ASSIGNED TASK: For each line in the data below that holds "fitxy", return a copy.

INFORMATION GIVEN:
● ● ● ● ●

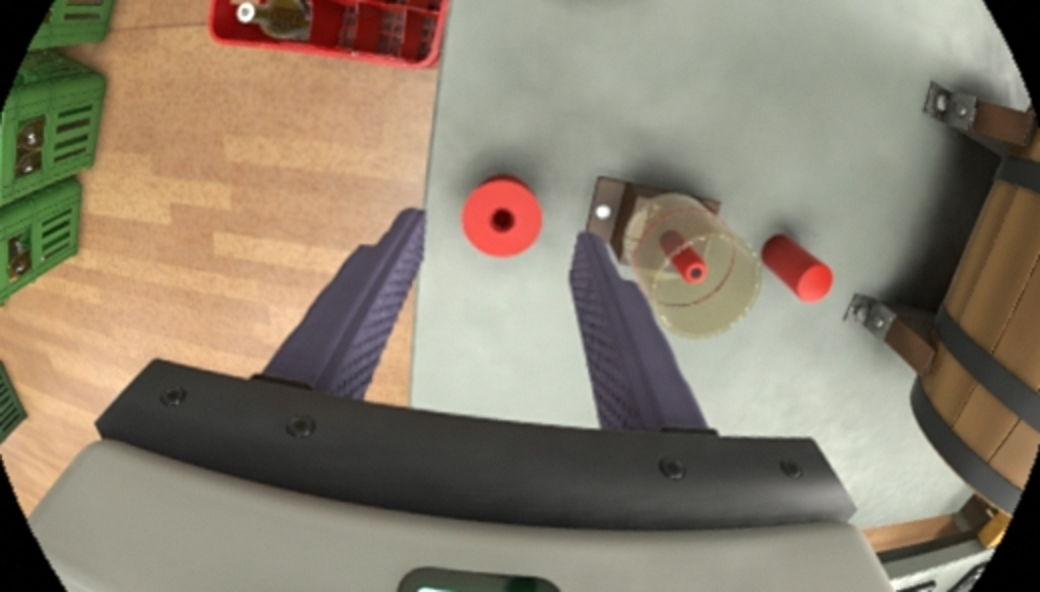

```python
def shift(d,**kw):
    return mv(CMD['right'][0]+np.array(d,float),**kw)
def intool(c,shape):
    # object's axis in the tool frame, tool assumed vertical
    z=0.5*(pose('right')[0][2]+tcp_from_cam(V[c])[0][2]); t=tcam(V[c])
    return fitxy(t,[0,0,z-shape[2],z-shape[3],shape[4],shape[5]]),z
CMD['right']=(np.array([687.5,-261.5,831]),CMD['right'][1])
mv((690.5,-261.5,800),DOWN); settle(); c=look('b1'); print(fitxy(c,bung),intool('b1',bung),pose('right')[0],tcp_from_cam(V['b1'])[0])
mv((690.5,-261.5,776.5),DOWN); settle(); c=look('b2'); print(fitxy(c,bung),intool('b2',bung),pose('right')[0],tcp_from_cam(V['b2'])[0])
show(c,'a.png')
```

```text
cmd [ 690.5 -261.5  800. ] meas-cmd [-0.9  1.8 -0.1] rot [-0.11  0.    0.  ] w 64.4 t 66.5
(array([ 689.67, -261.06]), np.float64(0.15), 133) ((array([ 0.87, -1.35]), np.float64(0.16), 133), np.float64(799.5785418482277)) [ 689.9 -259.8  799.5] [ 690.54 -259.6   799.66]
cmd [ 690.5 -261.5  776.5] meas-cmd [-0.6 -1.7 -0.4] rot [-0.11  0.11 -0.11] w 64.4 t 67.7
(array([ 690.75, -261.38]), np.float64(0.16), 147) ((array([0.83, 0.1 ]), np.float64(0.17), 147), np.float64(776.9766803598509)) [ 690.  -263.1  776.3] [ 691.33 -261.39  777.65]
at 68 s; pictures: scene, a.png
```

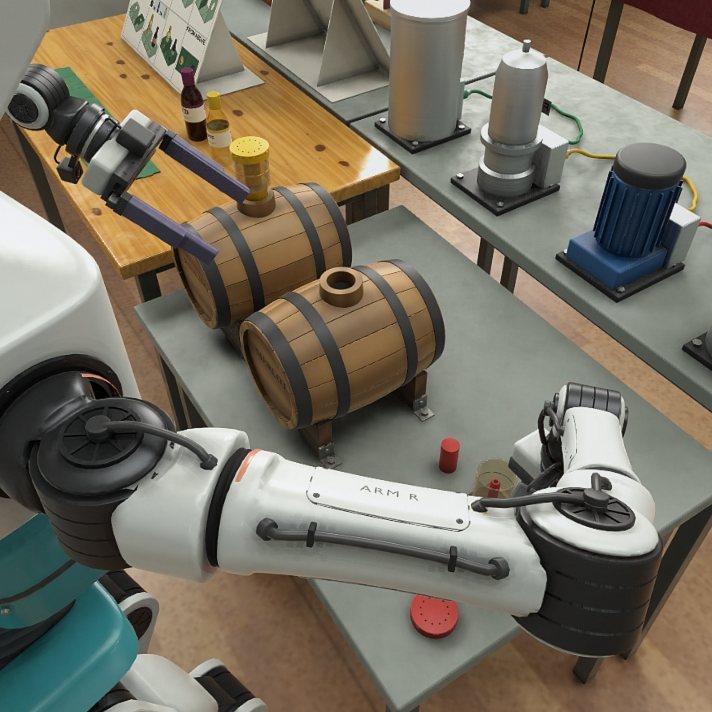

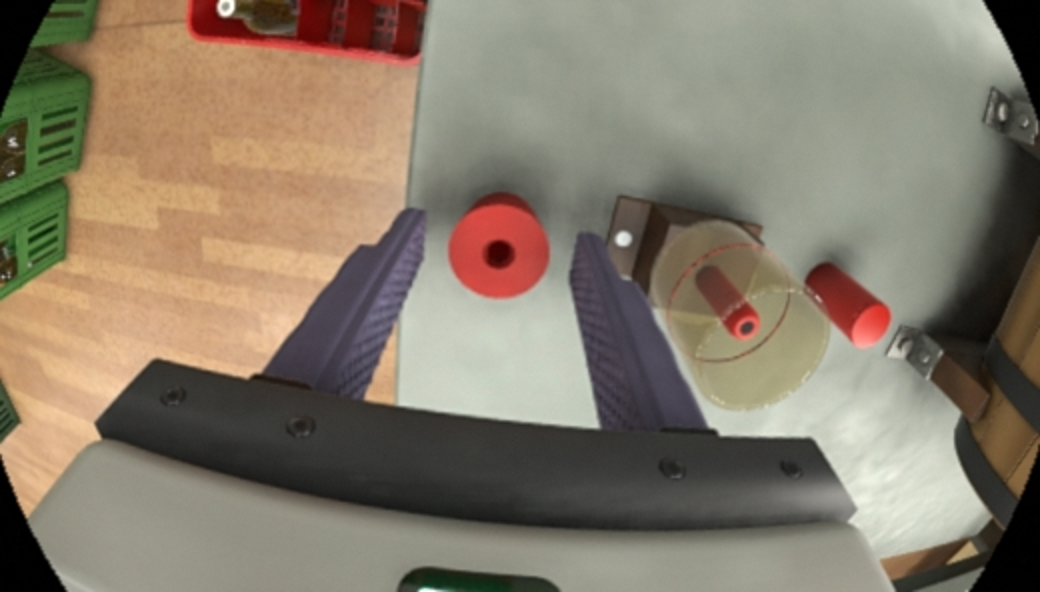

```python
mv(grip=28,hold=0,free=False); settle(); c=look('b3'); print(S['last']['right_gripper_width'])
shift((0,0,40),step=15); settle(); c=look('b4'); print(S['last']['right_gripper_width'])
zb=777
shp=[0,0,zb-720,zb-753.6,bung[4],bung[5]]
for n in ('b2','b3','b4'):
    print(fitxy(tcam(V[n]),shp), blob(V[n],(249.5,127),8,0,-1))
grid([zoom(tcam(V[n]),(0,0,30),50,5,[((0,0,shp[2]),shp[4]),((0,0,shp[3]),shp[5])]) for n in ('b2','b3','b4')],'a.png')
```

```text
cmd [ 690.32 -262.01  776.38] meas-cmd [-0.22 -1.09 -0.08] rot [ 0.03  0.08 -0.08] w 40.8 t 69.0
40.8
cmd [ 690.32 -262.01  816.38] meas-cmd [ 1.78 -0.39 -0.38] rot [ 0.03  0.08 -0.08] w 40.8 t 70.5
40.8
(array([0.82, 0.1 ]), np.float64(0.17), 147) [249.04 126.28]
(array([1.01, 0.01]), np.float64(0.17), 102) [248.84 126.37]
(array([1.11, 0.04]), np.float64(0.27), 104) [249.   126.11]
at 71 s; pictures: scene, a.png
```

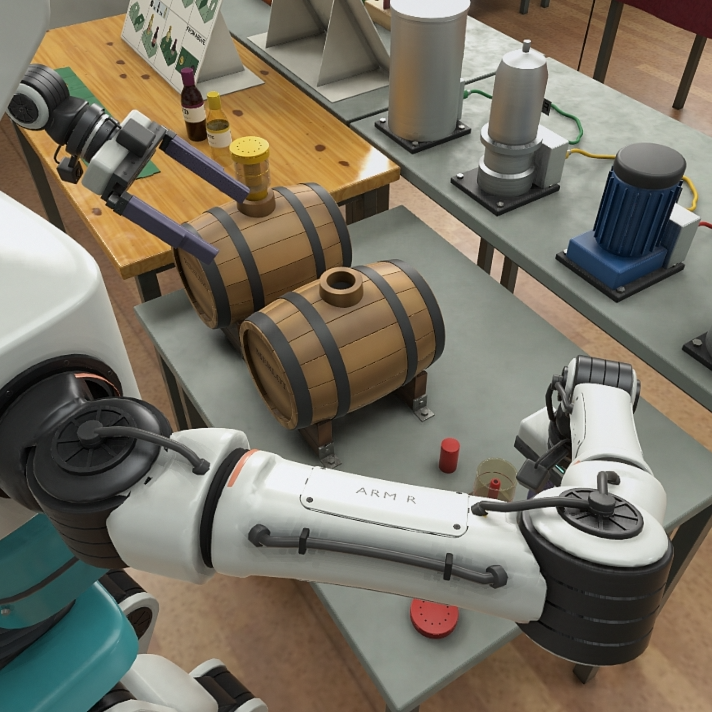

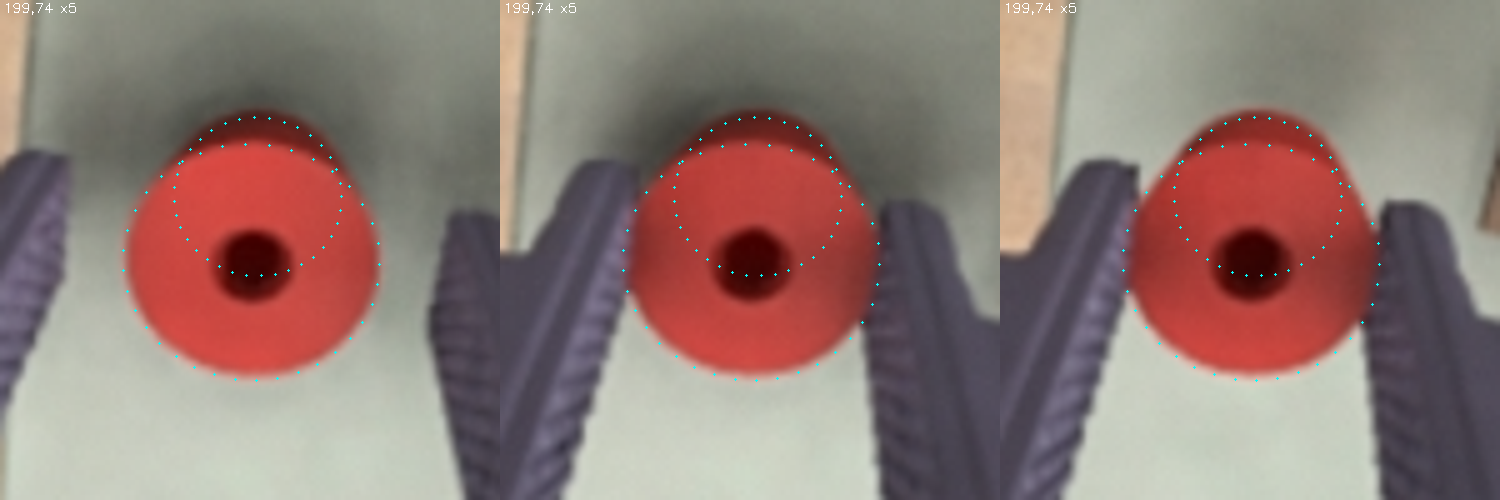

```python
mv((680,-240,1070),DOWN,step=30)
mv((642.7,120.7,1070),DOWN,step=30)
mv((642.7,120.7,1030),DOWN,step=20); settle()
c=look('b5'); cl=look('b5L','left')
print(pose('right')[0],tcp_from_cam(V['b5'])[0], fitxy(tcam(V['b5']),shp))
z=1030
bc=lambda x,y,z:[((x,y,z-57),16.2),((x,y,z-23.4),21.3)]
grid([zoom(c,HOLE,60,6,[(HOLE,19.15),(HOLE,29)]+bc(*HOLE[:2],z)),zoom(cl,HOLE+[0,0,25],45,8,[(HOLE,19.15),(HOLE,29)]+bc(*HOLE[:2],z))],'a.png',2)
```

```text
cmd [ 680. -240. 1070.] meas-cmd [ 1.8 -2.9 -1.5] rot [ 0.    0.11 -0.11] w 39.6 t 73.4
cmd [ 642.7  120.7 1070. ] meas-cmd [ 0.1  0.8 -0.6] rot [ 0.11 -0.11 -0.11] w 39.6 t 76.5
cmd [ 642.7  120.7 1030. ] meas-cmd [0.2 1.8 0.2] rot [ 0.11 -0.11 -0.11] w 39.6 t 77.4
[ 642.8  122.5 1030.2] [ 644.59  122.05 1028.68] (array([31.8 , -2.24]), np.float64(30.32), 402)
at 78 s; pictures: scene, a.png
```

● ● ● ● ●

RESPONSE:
    return fitxy(t,[0,0,z-shape[2],z-shape[3],shape[4],shape[5]]),z
mv((690.5,-261.5,800),DOWN); settle(); c=look('b1'); print(fitxy(c,bung),intool('b1',bung),pose('right')[0],tcp_from_cam(V['b1'])[0])
mv((690.5,-261.5,776.5),DOWN); settle(); c=look('b2'); print(fitxy(c,bung),intool('b2',bung),pose('right')[0],tcp_from_cam(V['b2'])[0])
    print(fitxy(tcam(V[n]),shp), blob(V[n],(249.5,127),8,0,-1))
print(pose('right')[0],tcp_from_cam(V['b5'])[0], fitxy(tcam(V['b5']),shp))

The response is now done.